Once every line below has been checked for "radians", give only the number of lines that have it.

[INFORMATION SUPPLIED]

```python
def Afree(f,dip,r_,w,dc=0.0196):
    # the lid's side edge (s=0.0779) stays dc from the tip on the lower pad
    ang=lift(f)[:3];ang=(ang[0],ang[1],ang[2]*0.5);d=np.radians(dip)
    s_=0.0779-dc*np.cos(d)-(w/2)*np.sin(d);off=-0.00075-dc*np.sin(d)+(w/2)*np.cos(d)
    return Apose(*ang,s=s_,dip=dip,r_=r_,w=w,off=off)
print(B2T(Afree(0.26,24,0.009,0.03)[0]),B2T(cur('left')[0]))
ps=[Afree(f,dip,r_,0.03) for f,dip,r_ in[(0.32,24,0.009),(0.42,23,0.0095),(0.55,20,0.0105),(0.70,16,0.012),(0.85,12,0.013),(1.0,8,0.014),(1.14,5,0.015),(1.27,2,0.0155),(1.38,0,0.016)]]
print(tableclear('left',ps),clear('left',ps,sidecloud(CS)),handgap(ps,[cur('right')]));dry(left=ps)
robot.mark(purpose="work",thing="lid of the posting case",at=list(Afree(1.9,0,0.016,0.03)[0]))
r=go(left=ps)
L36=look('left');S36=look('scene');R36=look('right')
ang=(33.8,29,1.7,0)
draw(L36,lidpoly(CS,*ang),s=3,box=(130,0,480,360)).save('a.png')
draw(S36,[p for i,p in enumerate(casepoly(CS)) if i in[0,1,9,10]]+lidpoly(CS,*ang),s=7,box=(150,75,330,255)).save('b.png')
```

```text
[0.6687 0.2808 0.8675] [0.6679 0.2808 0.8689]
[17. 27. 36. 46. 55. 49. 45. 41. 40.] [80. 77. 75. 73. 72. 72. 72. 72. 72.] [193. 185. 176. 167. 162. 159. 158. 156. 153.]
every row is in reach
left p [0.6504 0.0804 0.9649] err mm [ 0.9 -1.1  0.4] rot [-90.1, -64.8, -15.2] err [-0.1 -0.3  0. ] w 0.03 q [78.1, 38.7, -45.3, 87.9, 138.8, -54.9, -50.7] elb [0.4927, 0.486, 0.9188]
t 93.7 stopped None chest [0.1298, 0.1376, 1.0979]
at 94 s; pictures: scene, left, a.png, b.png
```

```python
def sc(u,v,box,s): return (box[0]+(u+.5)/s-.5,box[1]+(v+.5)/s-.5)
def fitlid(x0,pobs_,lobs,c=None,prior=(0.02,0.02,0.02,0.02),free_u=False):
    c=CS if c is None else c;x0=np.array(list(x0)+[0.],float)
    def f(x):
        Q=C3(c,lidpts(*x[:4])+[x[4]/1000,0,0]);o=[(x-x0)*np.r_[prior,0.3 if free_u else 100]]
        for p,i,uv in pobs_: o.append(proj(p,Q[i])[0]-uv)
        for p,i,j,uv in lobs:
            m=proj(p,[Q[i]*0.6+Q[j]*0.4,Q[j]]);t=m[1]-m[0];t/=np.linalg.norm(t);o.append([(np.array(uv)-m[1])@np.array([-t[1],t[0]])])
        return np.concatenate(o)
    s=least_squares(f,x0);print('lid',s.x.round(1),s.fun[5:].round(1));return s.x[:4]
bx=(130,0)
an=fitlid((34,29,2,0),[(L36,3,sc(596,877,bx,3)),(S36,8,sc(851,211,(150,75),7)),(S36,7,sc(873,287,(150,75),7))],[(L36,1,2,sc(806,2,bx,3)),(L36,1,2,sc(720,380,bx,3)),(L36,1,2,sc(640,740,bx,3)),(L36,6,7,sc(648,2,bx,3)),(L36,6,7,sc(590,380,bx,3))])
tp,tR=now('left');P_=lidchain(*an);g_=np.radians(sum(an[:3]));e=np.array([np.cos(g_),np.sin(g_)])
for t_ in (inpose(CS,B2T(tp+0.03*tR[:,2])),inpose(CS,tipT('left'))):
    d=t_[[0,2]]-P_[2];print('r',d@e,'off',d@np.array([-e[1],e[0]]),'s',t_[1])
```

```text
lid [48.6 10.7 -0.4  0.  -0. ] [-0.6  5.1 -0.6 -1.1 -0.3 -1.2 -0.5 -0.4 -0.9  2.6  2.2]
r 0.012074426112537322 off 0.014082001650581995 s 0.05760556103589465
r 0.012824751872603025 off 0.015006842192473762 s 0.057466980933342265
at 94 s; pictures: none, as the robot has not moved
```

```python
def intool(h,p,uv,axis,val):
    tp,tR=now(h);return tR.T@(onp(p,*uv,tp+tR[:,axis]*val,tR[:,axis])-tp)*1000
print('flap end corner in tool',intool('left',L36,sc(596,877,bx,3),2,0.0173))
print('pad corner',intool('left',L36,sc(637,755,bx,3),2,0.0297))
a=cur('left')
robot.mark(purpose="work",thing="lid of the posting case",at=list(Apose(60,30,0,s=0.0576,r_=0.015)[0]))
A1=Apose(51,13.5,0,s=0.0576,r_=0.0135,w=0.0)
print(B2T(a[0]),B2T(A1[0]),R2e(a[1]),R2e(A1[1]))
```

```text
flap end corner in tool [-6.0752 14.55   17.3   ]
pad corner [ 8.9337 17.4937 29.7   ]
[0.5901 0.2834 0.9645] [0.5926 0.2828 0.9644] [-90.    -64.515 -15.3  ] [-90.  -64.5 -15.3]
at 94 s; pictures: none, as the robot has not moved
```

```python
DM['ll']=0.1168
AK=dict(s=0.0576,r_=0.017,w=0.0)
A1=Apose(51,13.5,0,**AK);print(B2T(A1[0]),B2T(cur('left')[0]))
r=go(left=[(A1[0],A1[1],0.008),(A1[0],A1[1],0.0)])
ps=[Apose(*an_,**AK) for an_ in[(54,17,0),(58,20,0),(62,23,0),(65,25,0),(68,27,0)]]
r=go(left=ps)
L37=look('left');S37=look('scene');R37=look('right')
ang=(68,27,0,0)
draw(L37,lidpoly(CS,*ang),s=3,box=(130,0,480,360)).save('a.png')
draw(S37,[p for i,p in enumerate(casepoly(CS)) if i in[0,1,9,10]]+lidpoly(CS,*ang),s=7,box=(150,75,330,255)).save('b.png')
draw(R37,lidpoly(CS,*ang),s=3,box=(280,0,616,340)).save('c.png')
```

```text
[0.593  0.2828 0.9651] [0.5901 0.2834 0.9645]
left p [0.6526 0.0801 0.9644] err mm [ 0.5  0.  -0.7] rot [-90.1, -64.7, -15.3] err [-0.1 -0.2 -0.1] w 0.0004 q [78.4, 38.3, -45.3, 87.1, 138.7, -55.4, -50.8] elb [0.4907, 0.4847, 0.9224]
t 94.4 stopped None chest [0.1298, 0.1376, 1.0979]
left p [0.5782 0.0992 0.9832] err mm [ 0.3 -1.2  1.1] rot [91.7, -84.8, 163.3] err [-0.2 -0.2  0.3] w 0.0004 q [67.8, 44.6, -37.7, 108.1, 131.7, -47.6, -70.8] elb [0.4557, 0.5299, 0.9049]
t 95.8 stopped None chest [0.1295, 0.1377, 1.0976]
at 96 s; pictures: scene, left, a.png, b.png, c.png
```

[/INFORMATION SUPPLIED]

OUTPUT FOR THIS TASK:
2